When a request goes out, the provider's RequestConverter translates from canonical to vendor format. When a response comes back, the ResponseConverter translates back. The session context never sees a vendor-specific type.
This means a session that started on Claude can continue on GPT-4 or Gemini. Rate limited by one provider? Switch to another mid-turn. Need to A/B test models? Same context, different policy.
// Switch providers per-request or mid-session var policy = new OrchestrationPolicy { LlmProvider = "openai", SystemPrompt = systemPrompt, Tools = toolRegistry.GetTools(), Observer = new OrchestrationObserver() }; // Same session context, different provider // No data loss, no context reset var result = await orchestrator .RunAsync(session, policy, ct);
Semantic Kernel is tightly coupled to the OpenAI API shape. LangChain is Python-first with a C# port that lags behind. Both impose their abstractions on your code.
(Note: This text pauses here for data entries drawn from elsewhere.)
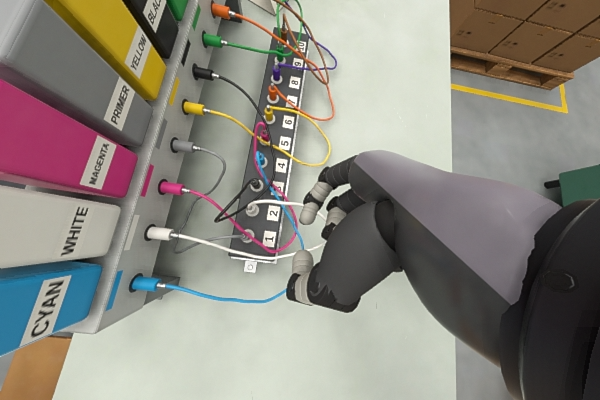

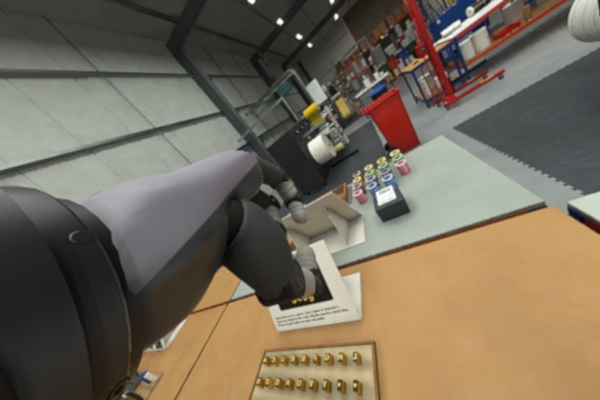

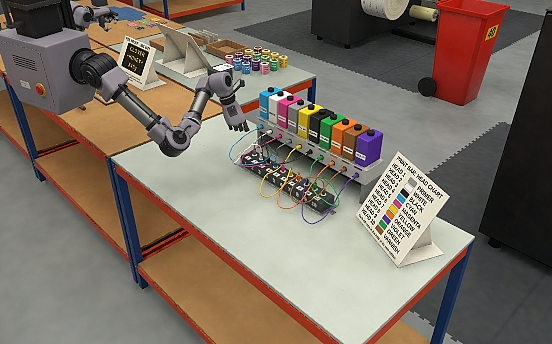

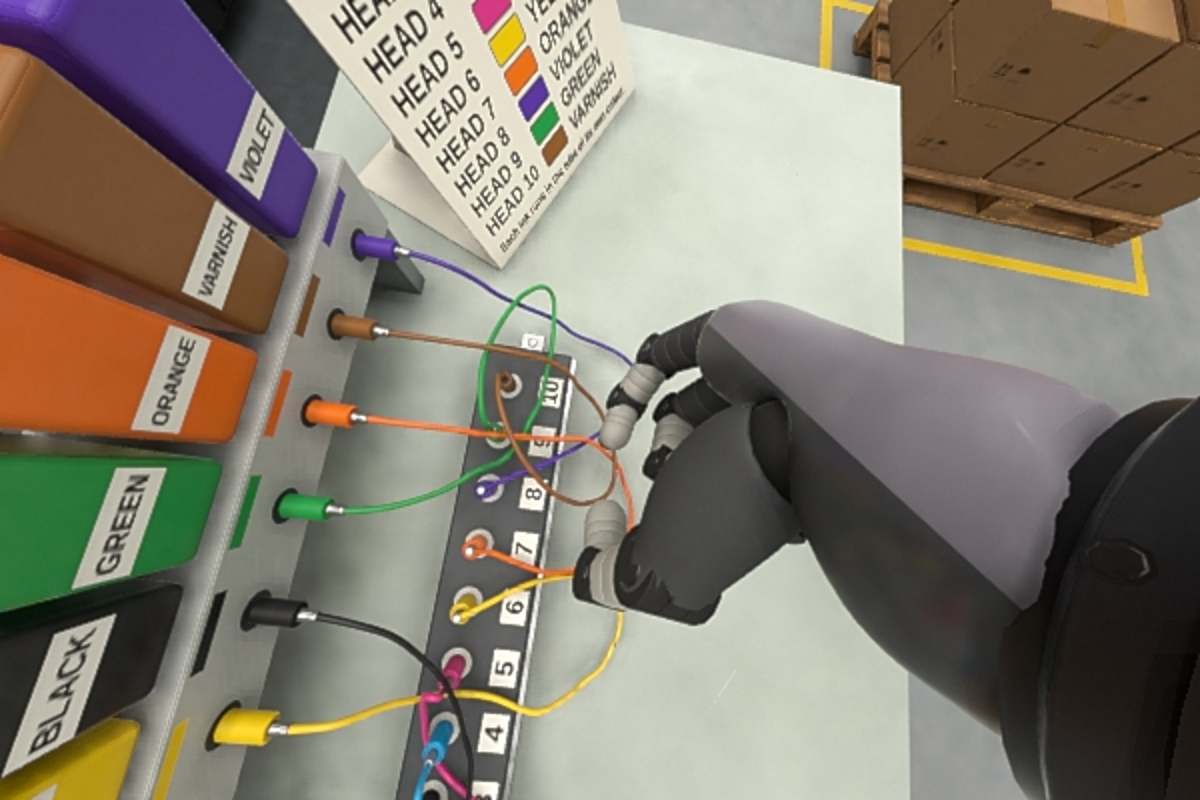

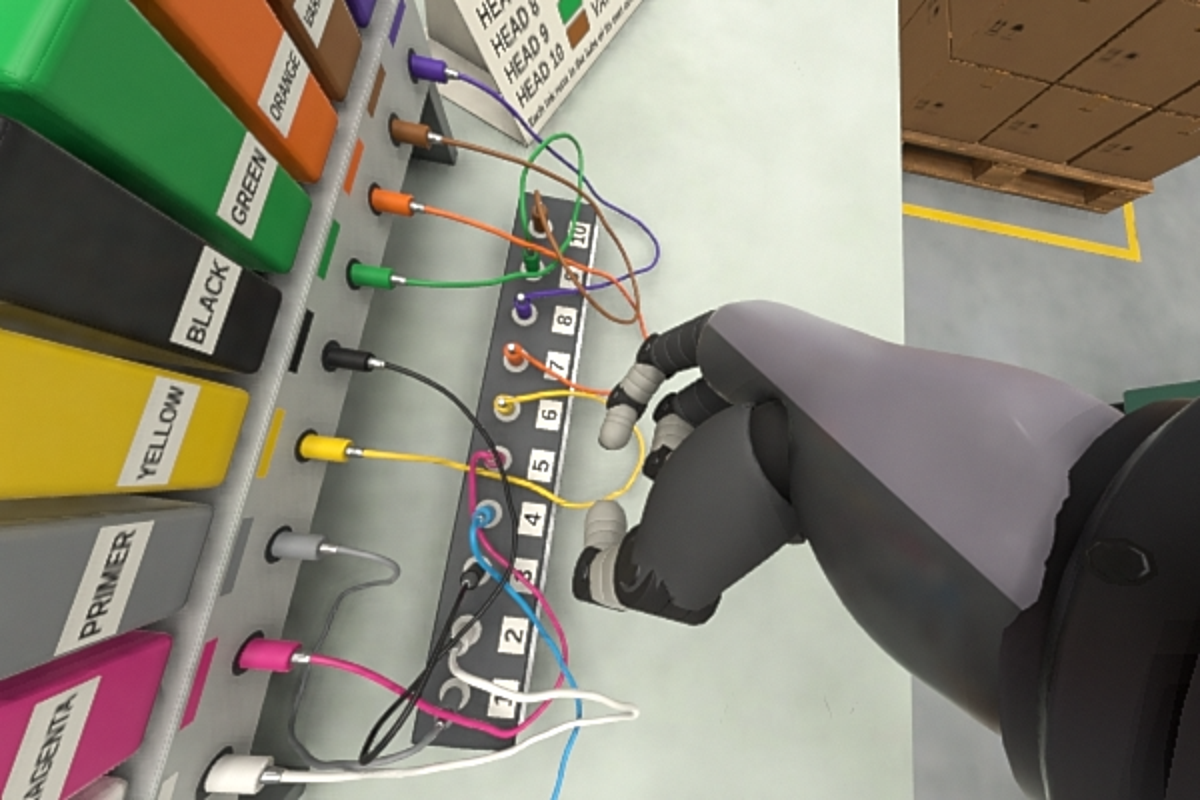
Saucer inverts this — tools are plain C# methods, and every orchestration component is readily composable. (We also need provider-agnostic, portable session context that survives vendor switches, which neither supports natively.)
Saucer is an internal library. Making it public would mean maintaining it for external consumers — documentation, support, backward compatibility — which would slow down development. We share the architecture and approach here because the design decisions are valuable to many on their own.
Anthropic (Claude), OpenAI (GPT, o-series), and Google Gemini. Adding a provider means implementing ILlmProvider and writing a request/response converter. Custom LLM providers are even achievable without a rebuild of the library. (The adapter pattern makes this straightforward — the canonical FrameworkMessage types handle the translation.)
All conversation history is stored in canonical FrameworkMessage types, not vendor-specific formats. When you switch providers, the adapter converts the canonical context to the target API format. This works between calls, sessions or (theoretically) even mid-orchestration — useful for 429 rate limit recovery or cost routing. Imagine deciding to go with Anthropic and you have 1000's of sessions already active with OpenAI.
They share the same AgentTools system. A method decorated with [AgentTool] can be invoked by the LLM orchestrator (Saucer.AI), exposed as an MCP tool (Saucer.MCP), called locally in application code, or mocked in tests. One definition, multiple execution contexts.
We are considering making this available to future partners, but Saucer.AI is not available as a public package. As much as we would love for external teams to have access to it, the overhead of sharing the IP is just out of scope.
Availability: Saucer is developed and used internally at The Martian Workshop. The architecture and patterns described here are shared for informative purposes.